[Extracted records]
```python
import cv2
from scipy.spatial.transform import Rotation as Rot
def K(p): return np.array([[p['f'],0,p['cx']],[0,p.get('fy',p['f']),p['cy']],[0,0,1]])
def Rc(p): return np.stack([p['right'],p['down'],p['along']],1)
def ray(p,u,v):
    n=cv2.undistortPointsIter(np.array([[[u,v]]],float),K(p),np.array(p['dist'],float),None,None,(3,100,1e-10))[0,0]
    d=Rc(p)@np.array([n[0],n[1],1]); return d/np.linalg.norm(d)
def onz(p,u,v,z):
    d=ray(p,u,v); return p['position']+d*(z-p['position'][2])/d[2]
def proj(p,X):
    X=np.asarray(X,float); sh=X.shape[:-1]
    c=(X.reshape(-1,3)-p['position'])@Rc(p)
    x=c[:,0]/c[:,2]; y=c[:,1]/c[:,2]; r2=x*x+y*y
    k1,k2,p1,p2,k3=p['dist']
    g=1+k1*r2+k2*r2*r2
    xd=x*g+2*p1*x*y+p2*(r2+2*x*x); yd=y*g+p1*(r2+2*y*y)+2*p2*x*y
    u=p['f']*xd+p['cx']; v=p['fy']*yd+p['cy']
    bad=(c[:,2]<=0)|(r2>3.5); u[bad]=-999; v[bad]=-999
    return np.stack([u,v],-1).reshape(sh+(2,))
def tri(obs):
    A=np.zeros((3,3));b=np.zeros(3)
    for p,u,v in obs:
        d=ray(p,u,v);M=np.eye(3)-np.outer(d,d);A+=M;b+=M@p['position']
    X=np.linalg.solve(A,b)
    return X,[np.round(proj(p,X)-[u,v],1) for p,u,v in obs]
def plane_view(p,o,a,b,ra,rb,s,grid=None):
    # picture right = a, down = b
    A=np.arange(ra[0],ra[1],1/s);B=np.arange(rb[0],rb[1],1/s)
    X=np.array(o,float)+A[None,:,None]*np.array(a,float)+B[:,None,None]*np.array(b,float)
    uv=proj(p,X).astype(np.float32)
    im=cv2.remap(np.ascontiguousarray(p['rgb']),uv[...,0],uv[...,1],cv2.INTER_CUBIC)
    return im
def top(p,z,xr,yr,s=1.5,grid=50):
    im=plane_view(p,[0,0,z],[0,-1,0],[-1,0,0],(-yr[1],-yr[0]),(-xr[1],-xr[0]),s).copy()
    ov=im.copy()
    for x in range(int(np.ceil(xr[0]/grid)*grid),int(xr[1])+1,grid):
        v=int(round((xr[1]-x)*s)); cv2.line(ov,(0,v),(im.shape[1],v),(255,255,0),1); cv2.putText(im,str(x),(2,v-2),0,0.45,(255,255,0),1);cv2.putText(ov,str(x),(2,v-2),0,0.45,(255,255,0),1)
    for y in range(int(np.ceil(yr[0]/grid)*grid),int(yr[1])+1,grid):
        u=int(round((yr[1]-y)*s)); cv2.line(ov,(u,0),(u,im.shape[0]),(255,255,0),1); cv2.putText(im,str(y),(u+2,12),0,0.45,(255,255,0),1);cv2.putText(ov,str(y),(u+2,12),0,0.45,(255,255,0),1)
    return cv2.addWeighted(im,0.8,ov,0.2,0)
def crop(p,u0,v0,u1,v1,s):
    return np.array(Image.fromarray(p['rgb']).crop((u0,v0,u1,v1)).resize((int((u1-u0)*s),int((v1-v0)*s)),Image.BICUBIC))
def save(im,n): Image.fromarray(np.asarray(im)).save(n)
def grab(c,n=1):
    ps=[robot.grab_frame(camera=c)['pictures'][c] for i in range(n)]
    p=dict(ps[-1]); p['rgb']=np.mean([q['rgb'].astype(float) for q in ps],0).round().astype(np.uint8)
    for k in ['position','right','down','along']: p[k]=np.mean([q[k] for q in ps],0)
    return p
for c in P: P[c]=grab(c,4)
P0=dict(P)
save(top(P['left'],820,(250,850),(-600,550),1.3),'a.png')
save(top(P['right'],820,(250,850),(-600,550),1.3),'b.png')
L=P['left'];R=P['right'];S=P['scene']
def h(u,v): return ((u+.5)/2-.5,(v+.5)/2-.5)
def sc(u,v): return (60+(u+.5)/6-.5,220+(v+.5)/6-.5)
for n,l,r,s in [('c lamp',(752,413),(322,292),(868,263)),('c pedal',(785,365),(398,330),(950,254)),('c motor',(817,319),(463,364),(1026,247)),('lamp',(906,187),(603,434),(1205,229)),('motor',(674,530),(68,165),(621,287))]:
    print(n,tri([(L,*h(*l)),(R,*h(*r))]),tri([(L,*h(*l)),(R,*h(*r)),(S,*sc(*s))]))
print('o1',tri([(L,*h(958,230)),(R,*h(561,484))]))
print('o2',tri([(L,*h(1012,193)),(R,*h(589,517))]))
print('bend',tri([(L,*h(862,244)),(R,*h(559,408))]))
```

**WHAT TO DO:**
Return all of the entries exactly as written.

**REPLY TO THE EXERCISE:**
```python
import cv2
from scipy.spatial.transform import Rotation as Rot
def K(p): return np.array([[p['f'],0,p['cx']],[0,p.get('fy',p['f']),p['cy']],[0,0,1]])
def Rc(p): return np.stack([p['right'],p['down'],p['along']],1)
def ray(p,u,v):
    n=cv2.undistortPointsIter(np.array([[[u,v]]],float),K(p),np.array(p['dist'],float),None,None,(3,100,1e-10))[0,0]
    d=Rc(p)@np.array([n[0],n[1],1]); return d/np.linalg.norm(d)
def onz(p,u,v,z):
    d=ray(p,u,v); return p['position']+d*(z-p['position'][2])/d[2]
def proj(p,X):
    X=np.asarray(X,float); sh=X.shape[:-1]
    c=(X.reshape(-1,3)-p['position'])@Rc(p)
    x=c[:,0]/c[:,2]; y=c[:,1]/c[:,2]; r2=x*x+y*y
    k1,k2,p1,p2,k3=p['dist']
    g=1+k1*r2+k2*r2*r2
    xd=x*g+2*p1*x*y+p2*(r2+2*x*x); yd=y*g+p1*(r2+2*y*y)+2*p2*x*y
    u=p['f']*xd+p['cx']; v=p['fy']*yd+p['cy']
    bad=(c[:,2]<=0)|(r2>3.5); u[bad]=-999; v[bad]=-999
    return np.stack([u,v],-1).reshape(sh+(2,))
def tri(obs):
    A=np.zeros((3,3));b=np.zeros(3)
    for p,u,v in obs:
        d=ray(p,u,v);M=np.eye(3)-np.outer(d,d);A+=M;b+=M@p['position']
    X=np.linalg.solve(A,b)
    return X,[np.round(proj(p,X)-[u,v],1) for p,u,v in obs]
def plane_view(p,o,a,b,ra,rb,s,grid=None):
    # picture right = a, down = b
    A=np.arange(ra[0],ra[1],1/s);B=np.arange(rb[0],rb[1],1/s)
    X=np.array(o,float)+A[None,:,None]*np.array(a,float)+B[:,None,None]*np.array(b,float)
    uv=proj(p,X).astype(np.float32)
    im=cv2.remap(np.ascontiguousarray(p['rgb']),uv[...,0],uv[...,1],cv2.INTER_CUBIC)
    return im
def top(p,z,xr,yr,s=1.5,grid=50):
    im=plane_view(p,[0,0,z],[0,-1,0],[-1,0,0],(-yr[1],-yr[0]),(-xr[1],-xr[0]),s).copy()
    ov=im.copy()
    for x in range(int(np.ceil(xr[0]/grid)*grid),int(xr[1])+1,grid):
        v=int(round((xr[1]-x)*s)); cv2.line(ov,(0,v),(im.shape[1],v),(255,255,0),1); cv2.putText(im,str(x),(2,v-2),0,0.45,(255,255,0),1);cv2.putText(ov,str(x),(2,v-2),0,0.45,(255,255,0),1)
    for y in range(int(np.ceil(yr[0]/grid)*grid),int(yr[1])+1,grid):
        u=int(round((yr[1]-y)*s)); cv2.line(ov,(u,0),(u,im.shape[0]),(255,255,0),1); cv2.putText(im,str(y),(u+2,12),0,0.45,(255,255,0),1);cv2.putText(ov,str(y),(u+2,12),0,0.45,(255,255,0),1)
    return cv2.addWeighted(im,0.8,ov,0.2,0)
def crop(p,u0,v0,u1,v1,s):
    return np.array(Image.fromarray(p['rgb']).crop((u0,v0,u1,v1)).resize((int((u1-u0)*s),int((v1-v0)*s)),Image.BICUBIC))
def save(im,n): Image.fromarray(np.asarray(im)).save(n)
def grab(c,n=1):
    ps=[robot.grab_frame(camera=c)['pictures'][c] for i in range(n)]
    p=dict(ps[-1]); p['rgb']=np.mean([q['rgb'].astype(float) for q in ps],0).round().astype(np.uint8)
    for k in ['position','right','down','along']: p[k]=np.mean([q[k] for q in ps],0)
    return p
for c in P: P[c]=grab(c,4)
P0=dict(P)
save(top(P['left'],820,(250,850),(-600,550),1.3),'a.png')
save(top(P['right'],820,(250,850),(-600,550),1.3),'b.png')
L=P['left'];R=P['right'];S=P['scene']
def h(u,v): return ((u+.5)/2-.5,(v+.5)/2-.5)
def sc(u,v): return (60+(u+.5)/6-.5,220+(v+.5)/6-.5)
for n,l,r,s in [('c lamp',(752,413),(322,292),(868,263)),('c pedal',(785,365),(398,330),(950,254)),('c motor',(817,319),(463,364),(1026,247)),('lamp',(906,187),(603,434),(1205,229)),('motor',(674,530),(68,165),(621,287))]:
    print(n,tri([(L,*h(*l)),(R,*h(*r))]),tri([(L,*h(*l)),(R,*h(*r)),(S,*sc(*s))]))
print('o1',tri([(L,*h(958,230)),(R,*h(561,484))]))
print('o2',tri([(L,*h(1012,193)),(R,*h(589,517))]))
print('bend',tri([(L,*h(862,244)),(R,*h(559,408))]))
```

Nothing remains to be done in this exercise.